Eventual by Your Cruise Director
Summary: Legolas ponders the future and the mortality of men.
Categories: FPS > Legolas/Aragorn, FPS, FPS > Aragorn/Boromir, FPS > Boromir/Aragorn, FPS > Aragorn/Legolas Characters: Aragorn, Boromir, Legolas
Type: None
Warning: None
Challenges: None
Series: None
Chapters: 1 Completed: Yes Word count: 889 Read: 1518 Published: June 15, 2009 Updated: June 15, 2009
Story Notes:
A drabble that grew too long. Ideas borrowed from literary universe, but this is movie-verse. These characters belong to J.R.R. Tolkien.

1. Chapter 1 by Your Cruise Director

Chapter 1 by Your Cruise Director
I held him on the night of Boromir's death. Though he had kept too busy to break down during the day while we prepared the body and pursued the hobbits, once he lay down to rest he could not stop weeping. Gimli fell asleep unknowing, but my elfin ears could not help perceiving the man's sorrow, try as he might to mourn in silence to avoid disturbing us. So I went to him, and let him clutch his arms around my back and wet my chest with his tears, though the stench and sweat of men are yet strange to me.

Like Boromir, he is a man, a mortal. One day, he will die. It is hard to imagine, looking at his perpetually youthful face, with cheeks that seem chiseled by a master sculptor and a body toned by years of hard labor. Yet already tiny lines crinkle near his eyes when he smiles. Someday his limbs will lose their flexibility. Discolored growths will mottle his skin. His eyes, bluer than the waters of the Anduin and alight with wit and confidence, will cloud over. His heart will begin to fail.

How do men find the courage to love one another, knowing the fate that awaits them?

It was I who pulled the arrows from Boromir's chest, for Aragorn had not to heart to do so after being forbidden to remove them by his dying friend. The gaping holes in the livid skin will never heal. The stench of excrement and putrefaction will grow steadily until not even a lover could stand to be close to the corpse. I wish that I had not seen Boromir so, for I will never forget that image.

I would rather remember the body of the man in fearless battle with orcs, or teaching the young hobbits to swing a blade. I would rather remember his face when he gazed upon Isildur's heir, with the look he wore only when he knew the other man could not see him -- the devotion he would not confess, certainly not to myself who first told him Aragorn's true name. I know Boromir forgave Aragorn his birthright. I overheard the warrior's last words. I am glad that he had the chance to say them, and that Aragorn had the chance to hear them.

How can men plan their lives, knowing they might end at any moment, with so many words left unspoken, so many vows left unfulfilled?

I am an elf, immortal. Our age may pass, yet I will go over to the Undying Lands to live forever. They say men envy us. When I held Aragorn in the night, I came to know his life in miniature. He burned in grief until sleep overcame him, but in that healing slumber his face softened and I knew that he would one day smile again. His muscles tensed and eased, his stomach growled with hunger. His manhood stiffened and pressed against my thigh. I would have held fast to him even then, but it was not my name he murmured.

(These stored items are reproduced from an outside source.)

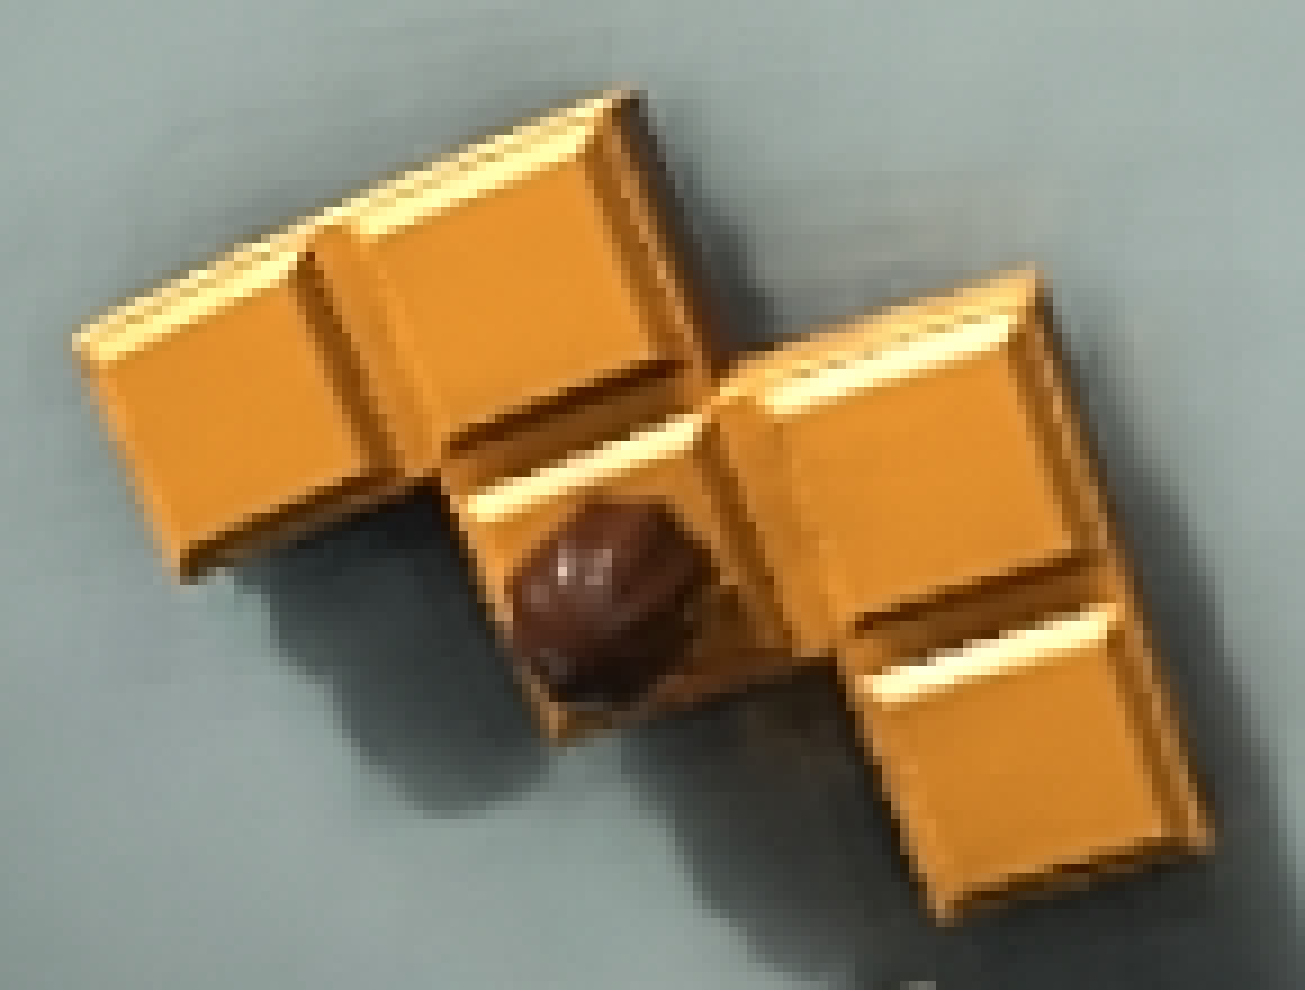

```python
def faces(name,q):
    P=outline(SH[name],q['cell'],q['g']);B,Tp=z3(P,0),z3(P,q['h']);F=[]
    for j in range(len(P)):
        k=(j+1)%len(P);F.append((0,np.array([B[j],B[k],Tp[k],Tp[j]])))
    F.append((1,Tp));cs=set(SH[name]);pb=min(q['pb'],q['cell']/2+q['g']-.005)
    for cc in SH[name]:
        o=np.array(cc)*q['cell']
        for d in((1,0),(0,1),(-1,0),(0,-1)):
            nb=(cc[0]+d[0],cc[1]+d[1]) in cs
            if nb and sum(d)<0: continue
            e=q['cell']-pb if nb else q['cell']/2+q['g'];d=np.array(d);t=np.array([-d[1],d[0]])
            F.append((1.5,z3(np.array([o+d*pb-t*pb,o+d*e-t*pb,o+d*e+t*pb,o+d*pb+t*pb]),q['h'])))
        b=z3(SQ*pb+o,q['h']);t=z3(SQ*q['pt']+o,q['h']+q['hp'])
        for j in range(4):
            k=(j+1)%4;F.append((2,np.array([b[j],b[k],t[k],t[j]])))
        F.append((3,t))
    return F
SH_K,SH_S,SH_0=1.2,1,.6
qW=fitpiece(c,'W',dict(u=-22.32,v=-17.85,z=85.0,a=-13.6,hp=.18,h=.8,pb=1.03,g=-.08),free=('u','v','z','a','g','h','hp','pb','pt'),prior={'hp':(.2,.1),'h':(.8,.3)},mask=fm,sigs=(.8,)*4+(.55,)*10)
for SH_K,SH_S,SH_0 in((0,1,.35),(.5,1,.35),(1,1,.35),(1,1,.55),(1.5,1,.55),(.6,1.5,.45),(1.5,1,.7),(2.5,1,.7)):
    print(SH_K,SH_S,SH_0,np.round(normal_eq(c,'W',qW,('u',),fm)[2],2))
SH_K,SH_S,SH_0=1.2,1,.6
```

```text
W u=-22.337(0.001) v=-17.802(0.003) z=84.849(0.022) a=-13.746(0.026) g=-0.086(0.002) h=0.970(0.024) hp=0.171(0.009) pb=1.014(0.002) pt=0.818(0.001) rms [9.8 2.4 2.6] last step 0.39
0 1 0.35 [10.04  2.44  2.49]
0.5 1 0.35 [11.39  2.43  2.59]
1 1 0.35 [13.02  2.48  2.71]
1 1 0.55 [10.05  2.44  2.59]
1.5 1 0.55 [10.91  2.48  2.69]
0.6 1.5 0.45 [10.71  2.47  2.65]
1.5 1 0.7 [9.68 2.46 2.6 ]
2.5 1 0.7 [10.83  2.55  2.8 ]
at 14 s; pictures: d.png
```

Like Boromir, he is a man, a mortal. One day, he will die. Lord Elrond believes that men are dangerous to elves, for they take more risks, they hurry their ambitions. They do not have an eternity to find their place. Their lives unfold before us like brief obsessions, then are gone.

Lord Elrond's daughter would forsake immortality for a few short years with her love, the same man in my thoughts. Arwen does not wish to live forever. I feel certain that if I asked him, Aragorn would say the same. His parents are gone. Boromir is gone. Would he feel the same keen sense of love for them were it not for their loss? Can an elf love as deeply as a man does only by loving a man?

I am an elf, immortal. Yet when I think of Aragorn, I am not certain that I wish to live forever. I want to hold him again, and know the sweat and dust and slow decay that are his rightful inheritance. This is not love as I have known it in my long life. Though it brings deep pain, it promises great joy.

Lord Elrond is right that such ties to men are dangerous, or perhaps the danger lies only in such men as can bring such feelings to an elf. Aragorn has lost Boromir merely for a time -- a short time, compared to the span of an elf's life. For me such a loss would be eternal. Perhaps it would make me like the Nazgūl, starving forever for something that was never mine to hold.

Or perhaps, if I loved enough, I would die of a broken heart. I could bind him by my grief for all the ages left on Earth. There would be songs of my devotion, stories of my passion. If I cleaved truly to him, his name would never fade.

I wonder whether Aragorn would weep for me as he weeps for Boromir, but I think not. Like Boromir, he is a man, a mortal. I am an elf. Still, when he dies, I will cry for him. And I will comfort myself knowing that I would keep him in my clasp forever, if he were mine to keep.